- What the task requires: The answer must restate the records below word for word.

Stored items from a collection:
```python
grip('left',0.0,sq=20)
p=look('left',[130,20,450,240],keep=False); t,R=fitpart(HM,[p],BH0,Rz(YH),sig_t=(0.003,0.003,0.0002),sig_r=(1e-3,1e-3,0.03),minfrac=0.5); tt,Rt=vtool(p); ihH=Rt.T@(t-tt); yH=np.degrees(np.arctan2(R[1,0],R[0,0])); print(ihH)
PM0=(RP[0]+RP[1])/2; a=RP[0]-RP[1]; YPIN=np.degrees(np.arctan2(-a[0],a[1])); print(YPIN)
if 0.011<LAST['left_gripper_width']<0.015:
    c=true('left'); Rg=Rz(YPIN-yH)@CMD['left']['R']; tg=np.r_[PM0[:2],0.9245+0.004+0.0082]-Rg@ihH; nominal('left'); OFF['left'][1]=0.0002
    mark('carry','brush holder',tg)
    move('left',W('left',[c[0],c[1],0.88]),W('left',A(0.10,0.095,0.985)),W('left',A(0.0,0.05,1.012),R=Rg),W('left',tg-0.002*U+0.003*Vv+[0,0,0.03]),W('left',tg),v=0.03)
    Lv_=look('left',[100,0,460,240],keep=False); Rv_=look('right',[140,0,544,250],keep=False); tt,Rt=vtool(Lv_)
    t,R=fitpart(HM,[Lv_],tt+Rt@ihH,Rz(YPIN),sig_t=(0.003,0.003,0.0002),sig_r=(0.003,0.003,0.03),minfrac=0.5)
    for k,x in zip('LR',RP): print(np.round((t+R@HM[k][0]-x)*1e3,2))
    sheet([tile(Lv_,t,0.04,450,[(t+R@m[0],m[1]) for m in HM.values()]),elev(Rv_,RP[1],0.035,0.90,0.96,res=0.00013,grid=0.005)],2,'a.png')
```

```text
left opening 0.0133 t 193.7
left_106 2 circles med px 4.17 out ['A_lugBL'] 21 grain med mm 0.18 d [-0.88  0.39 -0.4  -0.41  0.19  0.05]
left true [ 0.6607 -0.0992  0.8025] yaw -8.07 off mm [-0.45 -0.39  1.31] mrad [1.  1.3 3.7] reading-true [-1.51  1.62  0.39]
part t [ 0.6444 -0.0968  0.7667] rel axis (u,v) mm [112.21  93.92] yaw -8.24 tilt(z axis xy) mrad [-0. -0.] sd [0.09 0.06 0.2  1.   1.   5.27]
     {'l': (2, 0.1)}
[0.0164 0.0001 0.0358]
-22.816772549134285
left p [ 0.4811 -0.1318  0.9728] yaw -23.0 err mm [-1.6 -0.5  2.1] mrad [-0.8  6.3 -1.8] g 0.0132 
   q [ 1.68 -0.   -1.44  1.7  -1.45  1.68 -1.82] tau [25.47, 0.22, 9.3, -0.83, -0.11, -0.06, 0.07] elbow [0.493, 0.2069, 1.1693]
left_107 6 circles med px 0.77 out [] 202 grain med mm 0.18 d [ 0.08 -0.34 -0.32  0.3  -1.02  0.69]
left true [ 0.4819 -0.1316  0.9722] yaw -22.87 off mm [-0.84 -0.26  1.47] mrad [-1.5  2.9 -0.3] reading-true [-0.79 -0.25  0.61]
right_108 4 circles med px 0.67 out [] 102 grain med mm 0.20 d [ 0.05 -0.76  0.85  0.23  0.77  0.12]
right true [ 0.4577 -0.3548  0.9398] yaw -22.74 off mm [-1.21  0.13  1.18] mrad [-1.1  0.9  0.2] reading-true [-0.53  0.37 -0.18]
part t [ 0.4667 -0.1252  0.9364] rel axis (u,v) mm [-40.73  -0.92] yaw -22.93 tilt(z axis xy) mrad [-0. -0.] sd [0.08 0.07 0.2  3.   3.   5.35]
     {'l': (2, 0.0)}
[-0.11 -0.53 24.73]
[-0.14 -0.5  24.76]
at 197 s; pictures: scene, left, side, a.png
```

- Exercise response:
```python
grip('left',0.0,sq=20)
p=look('left',[130,20,450,240],keep=False); t,R=fitpart(HM,[p],BH0,Rz(YH),sig_t=(0.003,0.003,0.0002),sig_r=(1e-3,1e-3,0.03),minfrac=0.5); tt,Rt=vtool(p); ihH=Rt.T@(t-tt); yH=np.degrees(np.arctan2(R[1,0],R[0,0])); print(ihH)
PM0=(RP[0]+RP[1])/2; a=RP[0]-RP[1]; YPIN=np.degrees(np.arctan2(-a[0],a[1])); print(YPIN)
if 0.011<LAST['left_gripper_width']<0.015:
    c=true('left'); Rg=Rz(YPIN-yH)@CMD['left']['R']; tg=np.r_[PM0[:2],0.9245+0.004+0.0082]-Rg@ihH; nominal('left'); OFF['left'][1]=0.0002
    mark('carry','brush holder',tg)
    move('left',W('left',[c[0],c[1],0.88]),W('left',A(0.10,0.095,0.985)),W('left',A(0.0,0.05,1.012),R=Rg),W('left',tg-0.002*U+0.003*Vv+[0,0,0.03]),W('left',tg),v=0.03)
    Lv_=look('left',[100,0,460,240],keep=False); Rv_=look('right',[140,0,544,250],keep=False); tt,Rt=vtool(Lv_)
    t,R=fitpart(HM,[Lv_],tt+Rt@ihH,Rz(YPIN),sig_t=(0.003,0.003,0.0002),sig_r=(0.003,0.003,0.03),minfrac=0.5)
    for k,x in zip('LR',RP): print(np.round((t+R@HM[k][0]-x)*1e3,2))
    sheet([tile(Lv_,t,0.04,450,[(t+R@m[0],m[1]) for m in HM.values()]),elev(Rv_,RP[1],0.035,0.90,0.96,res=0.00013,grid=0.005)],2,'a.png')
```

```text
left opening 0.0133 t 193.7
left_106 2 circles med px 4.17 out ['A_lugBL'] 21 grain med mm 0.18 d [-0.88  0.39 -0.4  -0.41  0.19  0.05]
left true [ 0.6607 -0.0992  0.8025] yaw -8.07 off mm [-0.45 -0.39  1.31] mrad [1.  1.3 3.7] reading-true [-1.51  1.62  0.39]
part t [ 0.6444 -0.0968  0.7667] rel axis (u,v) mm [112.21  93.92] yaw -8.24 tilt(z axis xy) mrad [-0. -0.] sd [0.09 0.06 0.2  1.   1.   5.27]
     {'l': (2, 0.1)}
[0.0164 0.0001 0.0358]
-22.816772549134285
left p [ 0.4811 -0.1318  0.9728] yaw -23.0 err mm [-1.6 -0.5  2.1] mrad [-0.8  6.3 -1.8] g 0.0132 
   q [ 1.68 -0.   -1.44  1.7  -1.45  1.68 -1.82] tau [25.47, 0.22, 9.3, -0.83, -0.11, -0.06, 0.07] elbow [0.493, 0.2069, 1.1693]
left_107 6 circles med px 0.77 out [] 202 grain med mm 0.18 d [ 0.08 -0.34 -0.32  0.3  -1.02  0.69]
left true [ 0.4819 -0.1316  0.9722] yaw -22.87 off mm [-0.84 -0.26  1.47] mrad [-1.5  2.9 -0.3] reading-true [-0.79 -0.25  0.61]
right_108 4 circles med px 0.67 out [] 102 grain med mm 0.20 d [ 0.05 -0.76  0.85  0.23  0.77  0.12]
right true [ 0.4577 -0.3548  0.9398] yaw -22.74 off mm [-1.21  0.13  1.18] mrad [-1.1  0.9  0.2] reading-true [-0.53  0.37 -0.18]
part t [ 0.4667 -0.1252  0.9364] rel axis (u,v) mm [-40.73  -0.92] yaw -22.93 tilt(z axis xy) mrad [-0. -0.] sd [0.08 0.07 0.2  3.   3.   5.35]
     {'l': (2, 0.0)}
[-0.11 -0.53 24.73]
[-0.14 -0.5  24.76]
at 197 s; pictures: scene, left, side, a.png
```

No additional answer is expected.